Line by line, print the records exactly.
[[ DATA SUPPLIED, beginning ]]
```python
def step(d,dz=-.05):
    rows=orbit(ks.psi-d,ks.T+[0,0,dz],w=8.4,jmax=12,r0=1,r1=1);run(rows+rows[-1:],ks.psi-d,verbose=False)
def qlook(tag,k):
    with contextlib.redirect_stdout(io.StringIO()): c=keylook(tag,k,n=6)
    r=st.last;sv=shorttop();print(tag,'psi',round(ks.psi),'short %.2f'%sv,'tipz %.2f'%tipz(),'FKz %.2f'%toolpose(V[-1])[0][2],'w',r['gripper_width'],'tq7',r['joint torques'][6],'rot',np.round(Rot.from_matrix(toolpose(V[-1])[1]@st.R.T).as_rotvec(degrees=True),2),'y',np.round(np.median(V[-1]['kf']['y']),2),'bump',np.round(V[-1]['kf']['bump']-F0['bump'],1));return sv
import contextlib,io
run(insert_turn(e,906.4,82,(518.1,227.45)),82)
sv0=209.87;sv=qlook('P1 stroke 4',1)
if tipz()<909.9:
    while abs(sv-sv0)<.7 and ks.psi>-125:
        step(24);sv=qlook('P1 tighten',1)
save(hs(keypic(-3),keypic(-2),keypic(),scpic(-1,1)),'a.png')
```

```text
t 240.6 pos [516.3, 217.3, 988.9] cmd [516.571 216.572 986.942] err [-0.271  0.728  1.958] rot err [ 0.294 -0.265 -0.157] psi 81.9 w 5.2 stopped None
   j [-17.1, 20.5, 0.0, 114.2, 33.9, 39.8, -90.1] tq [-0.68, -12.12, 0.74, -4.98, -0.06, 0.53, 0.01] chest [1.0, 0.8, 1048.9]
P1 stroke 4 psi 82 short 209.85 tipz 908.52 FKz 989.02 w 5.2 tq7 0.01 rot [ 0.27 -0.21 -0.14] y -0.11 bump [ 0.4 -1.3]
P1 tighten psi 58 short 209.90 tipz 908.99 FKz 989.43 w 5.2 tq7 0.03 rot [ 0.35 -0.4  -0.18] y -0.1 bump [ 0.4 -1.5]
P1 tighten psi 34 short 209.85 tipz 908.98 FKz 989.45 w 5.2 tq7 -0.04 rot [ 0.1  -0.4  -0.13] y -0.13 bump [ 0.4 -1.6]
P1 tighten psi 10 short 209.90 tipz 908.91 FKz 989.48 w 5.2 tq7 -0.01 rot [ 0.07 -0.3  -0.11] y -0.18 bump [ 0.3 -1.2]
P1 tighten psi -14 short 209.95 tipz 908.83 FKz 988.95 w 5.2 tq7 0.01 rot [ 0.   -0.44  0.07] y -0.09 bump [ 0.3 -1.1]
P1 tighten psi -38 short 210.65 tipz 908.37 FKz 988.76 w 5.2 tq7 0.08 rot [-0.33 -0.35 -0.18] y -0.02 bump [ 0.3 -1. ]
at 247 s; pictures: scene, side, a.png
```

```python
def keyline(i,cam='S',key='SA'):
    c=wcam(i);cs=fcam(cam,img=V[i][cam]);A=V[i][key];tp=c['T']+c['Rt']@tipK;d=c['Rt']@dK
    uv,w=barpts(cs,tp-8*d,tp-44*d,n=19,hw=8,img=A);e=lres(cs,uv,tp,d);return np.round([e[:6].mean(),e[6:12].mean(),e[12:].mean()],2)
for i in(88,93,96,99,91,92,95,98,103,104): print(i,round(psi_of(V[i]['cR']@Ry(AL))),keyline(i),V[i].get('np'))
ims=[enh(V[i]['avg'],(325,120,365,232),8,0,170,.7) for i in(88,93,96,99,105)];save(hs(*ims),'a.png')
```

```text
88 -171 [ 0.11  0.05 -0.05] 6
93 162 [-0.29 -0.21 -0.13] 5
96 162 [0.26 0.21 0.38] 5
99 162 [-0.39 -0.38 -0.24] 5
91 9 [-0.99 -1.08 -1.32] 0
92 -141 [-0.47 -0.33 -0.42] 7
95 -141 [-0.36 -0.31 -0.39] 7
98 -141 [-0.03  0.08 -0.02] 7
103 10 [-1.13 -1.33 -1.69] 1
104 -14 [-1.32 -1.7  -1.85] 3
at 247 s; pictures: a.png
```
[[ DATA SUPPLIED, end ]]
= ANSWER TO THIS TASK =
```python
def step(d,dz=-.05):
    rows=orbit(ks.psi-d,ks.T+[0,0,dz],w=8.4,jmax=12,r0=1,r1=1);run(rows+rows[-1:],ks.psi-d,verbose=False)
def qlook(tag,k):
    with contextlib.redirect_stdout(io.StringIO()): c=keylook(tag,k,n=6)
    r=st.last;sv=shorttop();print(tag,'psi',round(ks.psi),'short %.2f'%sv,'tipz %.2f'%tipz(),'FKz %.2f'%toolpose(V[-1])[0][2],'w',r['gripper_width'],'tq7',r['joint torques'][6],'rot',np.round(Rot.from_matrix(toolpose(V[-1])[1]@st.R.T).as_rotvec(degrees=True),2),'y',np.round(np.median(V[-1]['kf']['y']),2),'bump',np.round(V[-1]['kf']['bump']-F0['bump'],1));return sv
import contextlib,io
run(insert_turn(e,906.4,82,(518.1,227.45)),82)
sv0=209.87;sv=qlook('P1 stroke 4',1)
if tipz()<909.9:
    while abs(sv-sv0)<.7 and ks.psi>-125:
        step(24);sv=qlook('P1 tighten',1)
save(hs(keypic(-3),keypic(-2),keypic(),scpic(-1,1)),'a.png')
```

```text
t 240.6 pos [516.3, 217.3, 988.9] cmd [516.571 216.572 986.942] err [-0.271  0.728  1.958] rot err [ 0.294 -0.265 -0.157] psi 81.9 w 5.2 stopped None
   j [-17.1, 20.5, 0.0, 114.2, 33.9, 39.8, -90.1] tq [-0.68, -12.12, 0.74, -4.98, -0.06, 0.53, 0.01] chest [1.0, 0.8, 1048.9]
P1 stroke 4 psi 82 short 209.85 tipz 908.52 FKz 989.02 w 5.2 tq7 0.01 rot [ 0.27 -0.21 -0.14] y -0.11 bump [ 0.4 -1.3]
P1 tighten psi 58 short 209.90 tipz 908.99 FKz 989.43 w 5.2 tq7 0.03 rot [ 0.35 -0.4  -0.18] y -0.1 bump [ 0.4 -1.5]
P1 tighten psi 34 short 209.85 tipz 908.98 FKz 989.45 w 5.2 tq7 -0.04 rot [ 0.1  -0.4  -0.13] y -0.13 bump [ 0.4 -1.6]
P1 tighten psi 10 short 209.90 tipz 908.91 FKz 989.48 w 5.2 tq7 -0.01 rot [ 0.07 -0.3  -0.11] y -0.18 bump [ 0.3 -1.2]
P1 tighten psi -14 short 209.95 tipz 908.83 FKz 988.95 w 5.2 tq7 0.01 rot [ 0.   -0.44  0.07] y -0.09 bump [ 0.3 -1.1]
P1 tighten psi -38 short 210.65 tipz 908.37 FKz 988.76 w 5.2 tq7 0.08 rot [-0.33 -0.35 -0.18] y -0.02 bump [ 0.3 -1. ]
at 247 s; pictures: scene, side, a.png
```

```python
def keyline(i,cam='S',key='SA'):
    c=wcam(i);cs=fcam(cam,img=V[i][cam]);A=V[i][key];tp=c['T']+c['Rt']@tipK;d=c['Rt']@dK
    uv,w=barpts(cs,tp-8*d,tp-44*d,n=19,hw=8,img=A);e=lres(cs,uv,tp,d);return np.round([e[:6].mean(),e[6:12].mean(),e[12:].mean()],2)
for i in(88,93,96,99,91,92,95,98,103,104): print(i,round(psi_of(V[i]['cR']@Ry(AL))),keyline(i),V[i].get('np'))
ims=[enh(V[i]['avg'],(325,120,365,232),8,0,170,.7) for i in(88,93,96,99,105)];save(hs(*ims),'a.png')
```

```text
88 -171 [ 0.11  0.05 -0.05] 6
93 162 [-0.29 -0.21 -0.13] 5
96 162 [0.26 0.21 0.38] 5
99 162 [-0.39 -0.38 -0.24] 5
91 9 [-0.99 -1.08 -1.32] 0
92 -141 [-0.47 -0.33 -0.42] 7
95 -141 [-0.36 -0.31 -0.39] 7
98 -141 [-0.03  0.08 -0.02] 7
103 10 [-1.13 -1.33 -1.69] 1
104 -14 [-1.32 -1.7  -1.85] 3
at 247 s; pictures: a.png
```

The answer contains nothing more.